Die Frauen und Männer, die demonstrieren, wollen endlich eine Gleichstellung ihrer Arbeit mit anderen Professionen. „Kontrollgesetz, nicht Schutzgesetz“ prangt auf ihren Schildern. Kommt die Gesetzesnovelle, befürchten viele von ihnen, dass die mühsam errungene Entkriminalisierung der Prostitution aus dem Jahre 2002 grundlegend eingeschränkt und viele wieder in die Illegalität getrieben werden. „Es stellt Prostituierte unter Ausnahmerecht und degradiert sie zu Menschen zweiter Klasse“, sagt Henning.

„Die Frauen machen das oft nur für kürzere Zeit, die wollen sich nicht bei den Behörden melden, geschweige denn einen Hurenpass mit sich herumtragen“, betonte Felicitas Schirow, die Inhaberin des „Café Psst“ in Berlin. Viele hätten Angst vor den geplanten Gesetzesänderungen: „Was, wenn der Huren-Ausweis aus der Tasche fällt?“, fragt sie. Auch die Flagge der Piratenpartei wehte am Samstag. Sie und die Datenschützer Rhein-Main unterstützen das Anliegen der Frauen und Männer.

Auch Netzpolitik.org hatte auf die Problematik und Demo hingewiesen. Denn aus Sicht der Netzaktivisten ist eine Meldepflicht ein Eingriff in das Grundrecht auf informelle Selbstbestimmung. „Bei Meldepflicht und Zwangsregistrierung geht es nicht nur um die gläserne Sexarbeitende, es geht um den gläsernen Menschen“, erklärt Aktivist „Padeluun“, Gründungsvorstand des Verbandes „Digitalcourage“.

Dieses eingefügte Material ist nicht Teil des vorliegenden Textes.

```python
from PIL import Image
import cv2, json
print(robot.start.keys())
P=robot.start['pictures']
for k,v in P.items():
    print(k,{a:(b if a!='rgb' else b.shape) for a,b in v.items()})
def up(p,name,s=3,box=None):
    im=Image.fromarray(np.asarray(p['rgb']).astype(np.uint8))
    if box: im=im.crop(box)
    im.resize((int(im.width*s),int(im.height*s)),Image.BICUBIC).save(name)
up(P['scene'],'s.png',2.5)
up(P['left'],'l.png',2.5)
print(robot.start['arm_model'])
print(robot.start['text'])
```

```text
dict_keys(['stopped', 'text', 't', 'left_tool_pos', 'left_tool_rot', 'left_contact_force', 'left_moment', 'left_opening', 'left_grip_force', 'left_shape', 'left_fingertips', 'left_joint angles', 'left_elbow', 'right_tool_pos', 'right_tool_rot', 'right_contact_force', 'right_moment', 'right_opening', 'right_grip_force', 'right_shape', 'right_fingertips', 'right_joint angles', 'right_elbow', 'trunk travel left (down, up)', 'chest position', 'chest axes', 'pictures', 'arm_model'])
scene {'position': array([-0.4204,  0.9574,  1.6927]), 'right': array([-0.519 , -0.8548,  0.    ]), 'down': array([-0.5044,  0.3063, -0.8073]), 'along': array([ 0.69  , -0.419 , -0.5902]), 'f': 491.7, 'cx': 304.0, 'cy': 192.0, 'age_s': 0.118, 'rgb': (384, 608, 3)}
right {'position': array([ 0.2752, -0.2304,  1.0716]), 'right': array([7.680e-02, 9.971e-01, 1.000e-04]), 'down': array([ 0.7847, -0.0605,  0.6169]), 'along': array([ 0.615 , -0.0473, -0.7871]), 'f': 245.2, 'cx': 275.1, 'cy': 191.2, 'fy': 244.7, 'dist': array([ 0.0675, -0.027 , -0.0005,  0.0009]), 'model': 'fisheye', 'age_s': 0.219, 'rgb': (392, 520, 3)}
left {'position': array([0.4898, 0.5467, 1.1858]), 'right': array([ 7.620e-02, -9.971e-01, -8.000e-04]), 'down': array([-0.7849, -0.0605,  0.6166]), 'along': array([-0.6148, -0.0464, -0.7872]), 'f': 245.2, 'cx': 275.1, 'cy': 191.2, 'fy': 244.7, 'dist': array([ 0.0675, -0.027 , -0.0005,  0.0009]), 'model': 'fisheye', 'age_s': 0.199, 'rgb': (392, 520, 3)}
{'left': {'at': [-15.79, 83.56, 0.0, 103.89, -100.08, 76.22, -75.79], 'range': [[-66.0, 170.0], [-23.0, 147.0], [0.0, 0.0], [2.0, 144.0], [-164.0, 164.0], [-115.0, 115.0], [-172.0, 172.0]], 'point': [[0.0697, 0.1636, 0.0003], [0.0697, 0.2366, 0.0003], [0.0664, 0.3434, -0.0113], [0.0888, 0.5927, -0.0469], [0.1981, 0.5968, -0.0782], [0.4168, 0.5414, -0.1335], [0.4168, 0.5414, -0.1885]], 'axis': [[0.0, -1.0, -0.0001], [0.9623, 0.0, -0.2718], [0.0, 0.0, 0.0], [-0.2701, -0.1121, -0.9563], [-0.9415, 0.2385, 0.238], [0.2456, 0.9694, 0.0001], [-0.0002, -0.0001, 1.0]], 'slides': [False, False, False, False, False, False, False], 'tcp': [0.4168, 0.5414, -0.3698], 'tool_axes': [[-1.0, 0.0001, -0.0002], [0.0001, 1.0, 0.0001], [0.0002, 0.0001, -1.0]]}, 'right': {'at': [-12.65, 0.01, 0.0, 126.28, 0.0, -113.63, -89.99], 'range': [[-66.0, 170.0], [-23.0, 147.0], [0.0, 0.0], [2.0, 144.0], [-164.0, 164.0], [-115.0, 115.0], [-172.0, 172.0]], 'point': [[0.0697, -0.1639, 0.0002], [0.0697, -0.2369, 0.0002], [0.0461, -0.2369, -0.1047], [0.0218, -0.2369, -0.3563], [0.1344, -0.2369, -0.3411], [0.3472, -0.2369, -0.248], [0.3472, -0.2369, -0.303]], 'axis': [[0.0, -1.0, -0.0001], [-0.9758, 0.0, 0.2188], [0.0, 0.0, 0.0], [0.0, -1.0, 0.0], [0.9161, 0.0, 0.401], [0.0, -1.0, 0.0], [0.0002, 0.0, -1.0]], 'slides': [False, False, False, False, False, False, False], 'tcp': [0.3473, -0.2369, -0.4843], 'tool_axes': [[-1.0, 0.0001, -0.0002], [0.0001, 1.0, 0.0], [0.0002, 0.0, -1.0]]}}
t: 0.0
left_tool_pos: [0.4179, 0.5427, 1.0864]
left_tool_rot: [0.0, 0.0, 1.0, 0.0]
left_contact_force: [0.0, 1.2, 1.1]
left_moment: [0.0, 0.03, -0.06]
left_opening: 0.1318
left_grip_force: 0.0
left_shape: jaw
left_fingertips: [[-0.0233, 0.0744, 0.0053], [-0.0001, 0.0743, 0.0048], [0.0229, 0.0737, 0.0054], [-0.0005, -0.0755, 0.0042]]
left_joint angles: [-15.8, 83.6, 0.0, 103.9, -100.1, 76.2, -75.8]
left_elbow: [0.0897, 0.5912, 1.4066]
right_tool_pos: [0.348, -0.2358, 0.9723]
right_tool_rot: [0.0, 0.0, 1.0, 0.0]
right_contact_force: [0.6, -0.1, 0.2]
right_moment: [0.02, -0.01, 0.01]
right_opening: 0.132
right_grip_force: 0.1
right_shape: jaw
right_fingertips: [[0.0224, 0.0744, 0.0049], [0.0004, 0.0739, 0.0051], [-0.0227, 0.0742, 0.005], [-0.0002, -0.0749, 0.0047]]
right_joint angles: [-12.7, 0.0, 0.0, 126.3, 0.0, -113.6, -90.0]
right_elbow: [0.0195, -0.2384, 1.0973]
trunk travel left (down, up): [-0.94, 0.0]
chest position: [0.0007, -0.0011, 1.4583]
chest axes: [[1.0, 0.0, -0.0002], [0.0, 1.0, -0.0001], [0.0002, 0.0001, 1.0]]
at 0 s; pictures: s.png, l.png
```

„Einmal so ein Datenleck wie jetzt im Bundeskanzleramt und dann können alle Zeitungen titeln ‚XY arbeitet als Nutte‘“, meint auch Anne Schuhmann vom „Berufsverband für erotische und sexuelle Dienstleistungen“. Da man noch weit von der nötigen Normalisierung des Berufs entfernt sei, stelle dies leider noch immer ein großes Risiko dar.

Von den Passanten haben viele bis zu dem Tag noch gar nichts von den Plänen der Familienministerin gehört: „Was wollen die?“, murmeln sich ein paar Stehengebliebene zu. Ein junger Mann, der mit dem Flugblatt der SexarbeiterInnen in der Hand verweilt, sagt, er habe sich bislang zwar noch nicht intensiv mit dem Thema befasst. „Aber es gibt ja bereits eine allgemeine Ausweispflicht in Deutschland.“ Warum man dann eine Berufsgruppe dazu zwingen will, sich speziell auszuweisen, das verstehe er nicht.